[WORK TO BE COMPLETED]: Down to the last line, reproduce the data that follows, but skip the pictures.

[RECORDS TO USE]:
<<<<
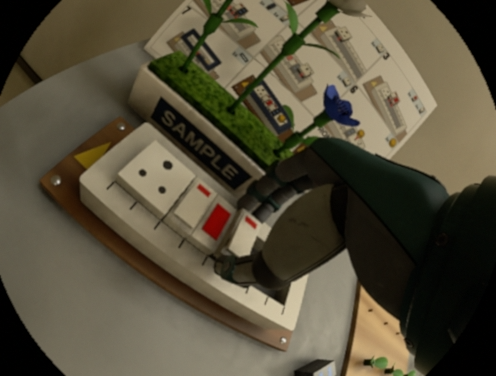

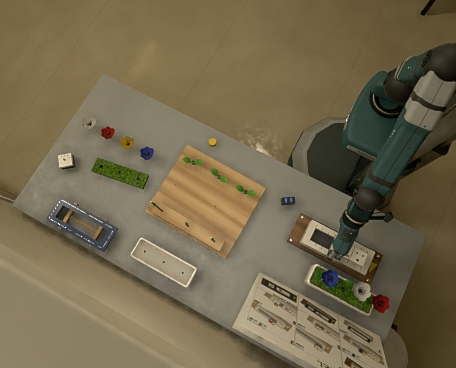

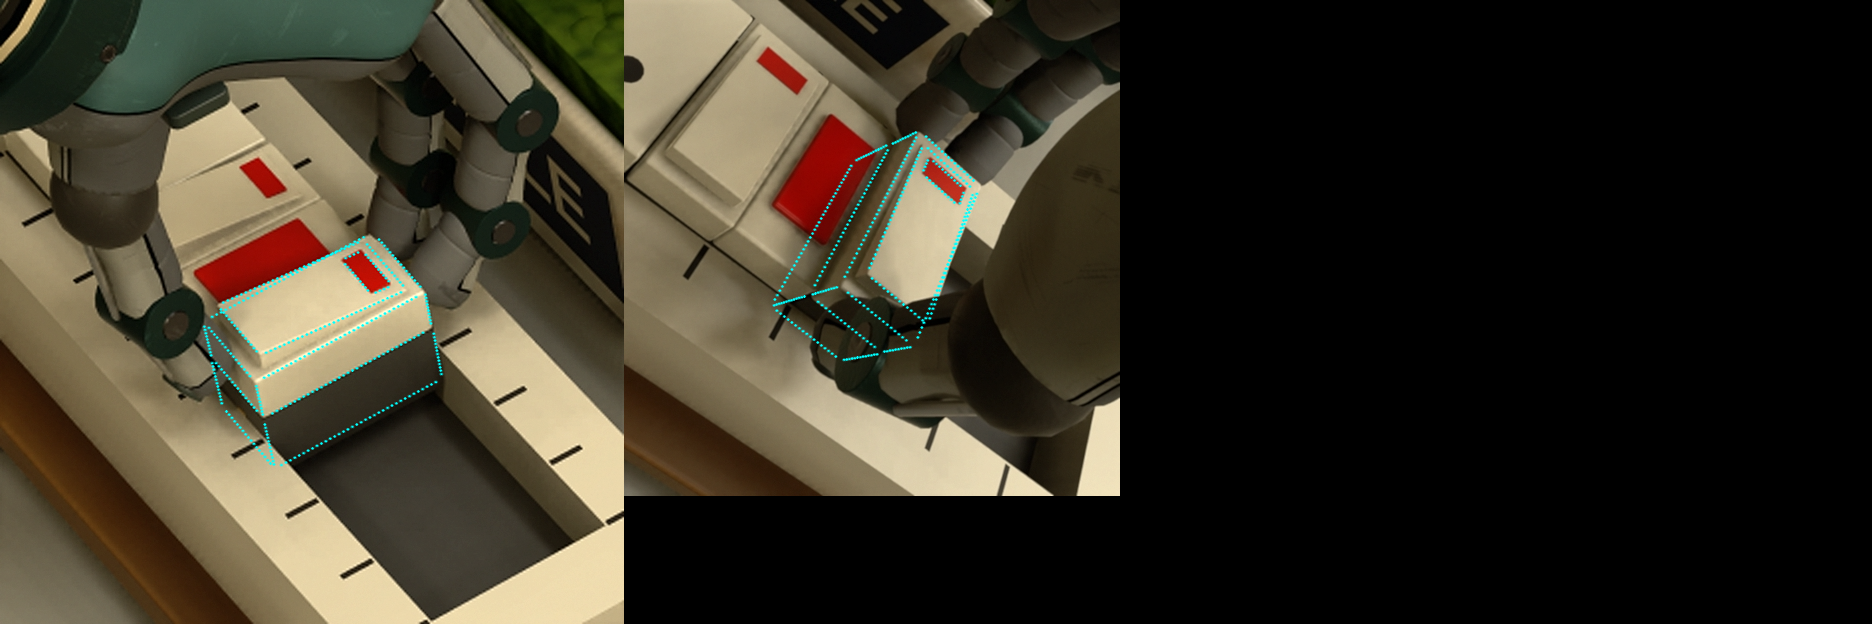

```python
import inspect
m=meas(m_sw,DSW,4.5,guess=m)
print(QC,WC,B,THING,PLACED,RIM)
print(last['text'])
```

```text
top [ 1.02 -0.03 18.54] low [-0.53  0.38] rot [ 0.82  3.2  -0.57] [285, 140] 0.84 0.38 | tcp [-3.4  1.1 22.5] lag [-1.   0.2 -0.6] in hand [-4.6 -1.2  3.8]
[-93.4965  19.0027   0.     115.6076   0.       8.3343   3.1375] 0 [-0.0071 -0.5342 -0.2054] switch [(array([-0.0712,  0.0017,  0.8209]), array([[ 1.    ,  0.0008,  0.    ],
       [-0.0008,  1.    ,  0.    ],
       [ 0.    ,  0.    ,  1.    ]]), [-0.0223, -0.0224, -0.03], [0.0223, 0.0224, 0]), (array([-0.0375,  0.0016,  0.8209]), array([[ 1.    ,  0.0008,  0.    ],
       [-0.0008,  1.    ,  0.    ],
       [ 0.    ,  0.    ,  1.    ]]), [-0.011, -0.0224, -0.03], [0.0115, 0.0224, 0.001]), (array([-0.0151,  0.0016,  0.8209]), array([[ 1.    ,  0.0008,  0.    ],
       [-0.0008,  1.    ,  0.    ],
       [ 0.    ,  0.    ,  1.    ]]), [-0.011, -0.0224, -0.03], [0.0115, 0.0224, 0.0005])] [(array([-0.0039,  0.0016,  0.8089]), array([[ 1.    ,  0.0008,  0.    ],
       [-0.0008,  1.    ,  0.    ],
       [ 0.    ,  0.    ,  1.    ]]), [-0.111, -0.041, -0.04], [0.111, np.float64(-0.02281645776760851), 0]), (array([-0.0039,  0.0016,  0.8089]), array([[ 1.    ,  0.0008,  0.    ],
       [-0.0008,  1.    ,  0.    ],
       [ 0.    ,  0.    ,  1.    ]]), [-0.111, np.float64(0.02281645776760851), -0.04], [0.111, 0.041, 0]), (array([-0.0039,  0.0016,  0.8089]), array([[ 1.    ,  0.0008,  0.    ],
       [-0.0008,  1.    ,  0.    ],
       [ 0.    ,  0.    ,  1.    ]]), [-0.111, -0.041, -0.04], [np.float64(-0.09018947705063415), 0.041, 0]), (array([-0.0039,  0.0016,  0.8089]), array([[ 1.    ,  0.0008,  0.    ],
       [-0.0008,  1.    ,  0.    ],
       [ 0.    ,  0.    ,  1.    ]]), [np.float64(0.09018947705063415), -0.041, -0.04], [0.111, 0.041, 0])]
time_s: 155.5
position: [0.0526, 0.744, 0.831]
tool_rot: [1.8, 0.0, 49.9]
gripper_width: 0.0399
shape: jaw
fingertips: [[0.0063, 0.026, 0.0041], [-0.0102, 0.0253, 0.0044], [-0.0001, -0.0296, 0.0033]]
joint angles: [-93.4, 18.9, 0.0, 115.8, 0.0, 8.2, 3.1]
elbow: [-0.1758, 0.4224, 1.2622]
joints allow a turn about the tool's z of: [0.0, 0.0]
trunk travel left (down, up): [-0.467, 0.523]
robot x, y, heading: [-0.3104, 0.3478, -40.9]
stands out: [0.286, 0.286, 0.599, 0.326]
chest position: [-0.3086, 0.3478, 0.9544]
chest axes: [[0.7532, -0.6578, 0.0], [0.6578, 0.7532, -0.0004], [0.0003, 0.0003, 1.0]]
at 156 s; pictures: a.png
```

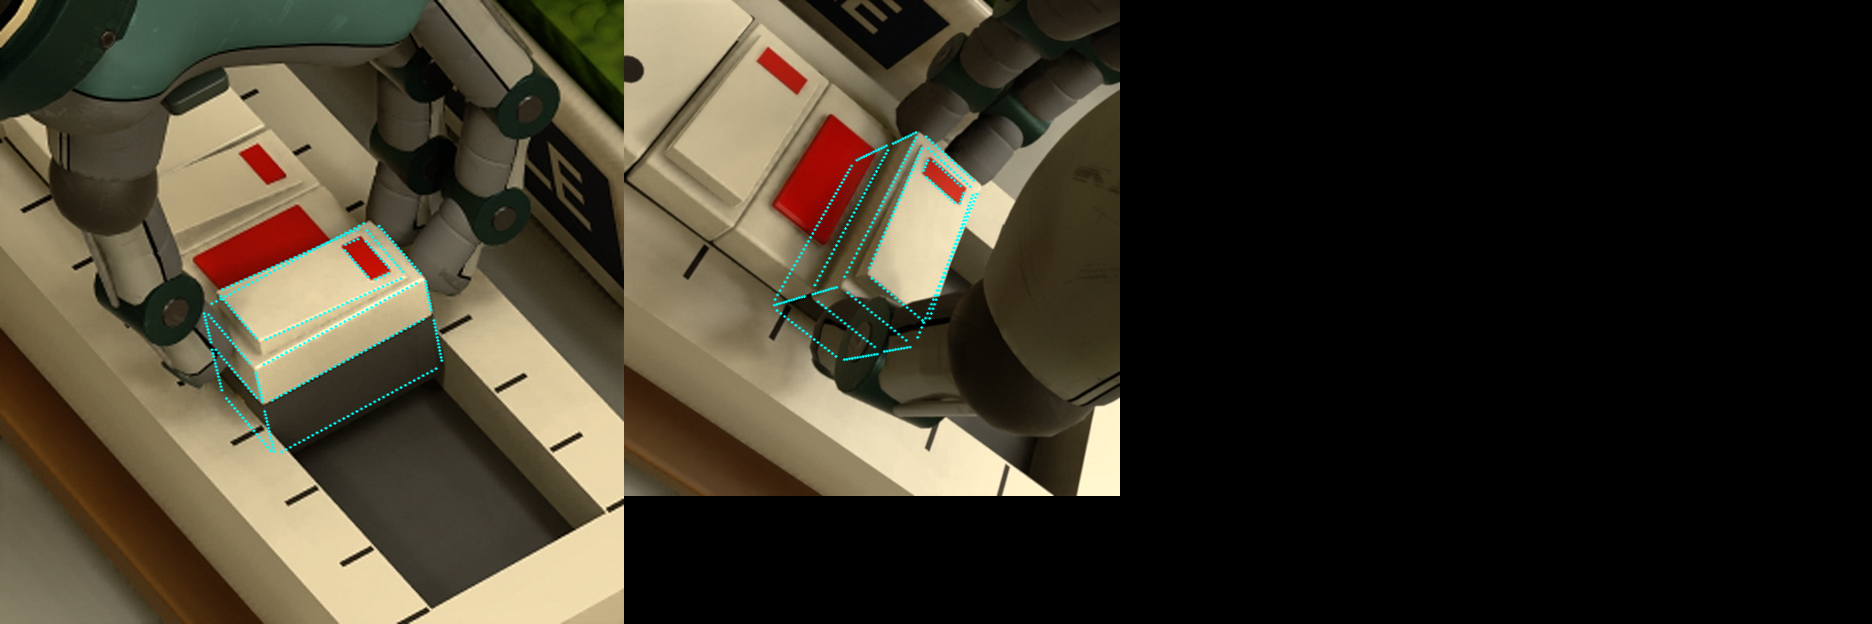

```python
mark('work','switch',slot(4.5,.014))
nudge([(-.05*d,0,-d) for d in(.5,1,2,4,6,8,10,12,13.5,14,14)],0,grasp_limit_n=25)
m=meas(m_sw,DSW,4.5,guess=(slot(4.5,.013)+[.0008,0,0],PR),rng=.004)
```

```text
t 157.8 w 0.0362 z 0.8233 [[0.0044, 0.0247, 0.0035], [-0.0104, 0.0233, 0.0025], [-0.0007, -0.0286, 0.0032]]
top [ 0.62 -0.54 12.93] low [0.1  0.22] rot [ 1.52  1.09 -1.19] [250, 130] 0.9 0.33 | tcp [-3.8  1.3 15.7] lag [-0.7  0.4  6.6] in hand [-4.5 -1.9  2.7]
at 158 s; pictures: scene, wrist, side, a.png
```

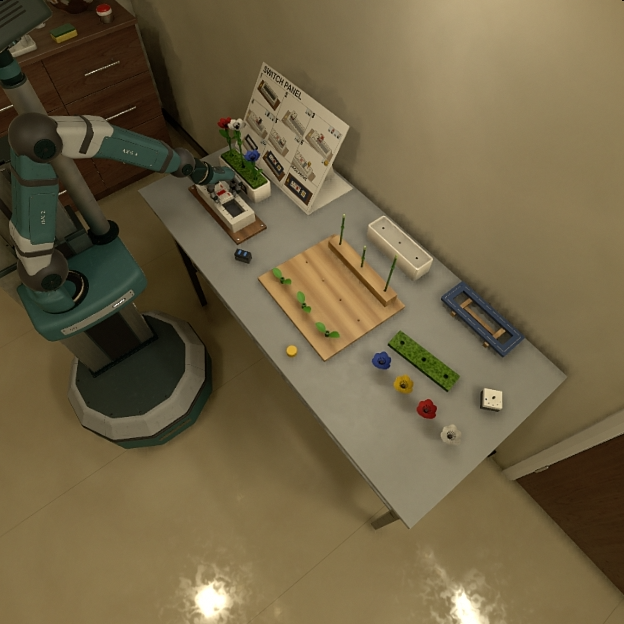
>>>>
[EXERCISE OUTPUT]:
```python
import inspect
m=meas(m_sw,DSW,4.5,guess=m)
print(QC,WC,B,THING,PLACED,RIM)
print(last['text'])
```

```text
top [ 1.02 -0.03 18.54] low [-0.53  0.38] rot [ 0.82  3.2  -0.57] [285, 140] 0.84 0.38 | tcp [-3.4  1.1 22.5] lag [-1.   0.2 -0.6] in hand [-4.6 -1.2  3.8]
[-93.4965  19.0027   0.     115.6076   0.       8.3343   3.1375] 0 [-0.0071 -0.5342 -0.2054] switch [(array([-0.0712,  0.0017,  0.8209]), array([[ 1.    ,  0.0008,  0.    ],
       [-0.0008,  1.    ,  0.    ],
       [ 0.    ,  0.    ,  1.    ]]), [-0.0223, -0.0224, -0.03], [0.0223, 0.0224, 0]), (array([-0.0375,  0.0016,  0.8209]), array([[ 1.    ,  0.0008,  0.    ],
       [-0.0008,  1.    ,  0.    ],
       [ 0.    ,  0.    ,  1.    ]]), [-0.011, -0.0224, -0.03], [0.0115, 0.0224, 0.001]), (array([-0.0151,  0.0016,  0.8209]), array([[ 1.    ,  0.0008,  0.    ],
       [-0.0008,  1.    ,  0.    ],
       [ 0.    ,  0.    ,  1.    ]]), [-0.011, -0.0224, -0.03], [0.0115, 0.0224, 0.0005])] [(array([-0.0039,  0.0016,  0.8089]), array([[ 1.    ,  0.0008,  0.    ],
       [-0.0008,  1.    ,  0.    ],
       [ 0.    ,  0.    ,  1.    ]]), [-0.111, -0.041, -0.04], [0.111, np.float64(-0.02281645776760851), 0]), (array([-0.0039,  0.0016,  0.8089]), array([[ 1.    ,  0.0008,  0.    ],
       [-0.0008,  1.    ,  0.    ],
       [ 0.    ,  0.    ,  1.    ]]), [-0.111, np.float64(0.02281645776760851), -0.04], [0.111, 0.041, 0]), (array([-0.0039,  0.0016,  0.8089]), array([[ 1.    ,  0.0008,  0.    ],
       [-0.0008,  1.    ,  0.    ],
       [ 0.    ,  0.    ,  1.    ]]), [-0.111, -0.041, -0.04], [np.float64(-0.09018947705063415), 0.041, 0]), (array([-0.0039,  0.0016,  0.8089]), array([[ 1.    ,  0.0008,  0.    ],
       [-0.0008,  1.    ,  0.    ],
       [ 0.    ,  0.    ,  1.    ]]), [np.float64(0.09018947705063415), -0.041, -0.04], [0.111, 0.041, 0])]
time_s: 155.5
position: [0.0526, 0.744, 0.831]
tool_rot: [1.8, 0.0, 49.9]
gripper_width: 0.0399
shape: jaw
fingertips: [[0.0063, 0.026, 0.0041], [-0.0102, 0.0253, 0.0044], [-0.0001, -0.0296, 0.0033]]
joint angles: [-93.4, 18.9, 0.0, 115.8, 0.0, 8.2, 3.1]
elbow: [-0.1758, 0.4224, 1.2622]
joints allow a turn about the tool's z of: [0.0, 0.0]
trunk travel left (down, up): [-0.467, 0.523]
robot x, y, heading: [-0.3104, 0.3478, -40.9]
stands out: [0.286, 0.286, 0.599, 0.326]
chest position: [-0.3086, 0.3478, 0.9544]
chest axes: [[0.7532, -0.6578, 0.0], [0.6578, 0.7532, -0.0004], [0.0003, 0.0003, 1.0]]
at 156 s; pictures: a.png
```


```python
mark('work','switch',slot(4.5,.014))
nudge([(-.05*d,0,-d) for d in(.5,1,2,4,6,8,10,12,13.5,14,14)],0,grasp_limit_n=25)
m=meas(m_sw,DSW,4.5,guess=(slot(4.5,.013)+[.0008,0,0],PR),rng=.004)
```

```text
t 157.8 w 0.0362 z 0.8233 [[0.0044, 0.0247, 0.0035], [-0.0104, 0.0233, 0.0025], [-0.0007, -0.0286, 0.0032]]
top [ 0.62 -0.54 12.93] low [0.1  0.22] rot [ 1.52  1.09 -1.19] [250, 130] 0.9 0.33 | tcp [-3.8  1.3 15.7] lag [-0.7  0.4  6.6] in hand [-4.5 -1.9  2.7]
at 158 s; pictures: scene, wrist, side, a.png
```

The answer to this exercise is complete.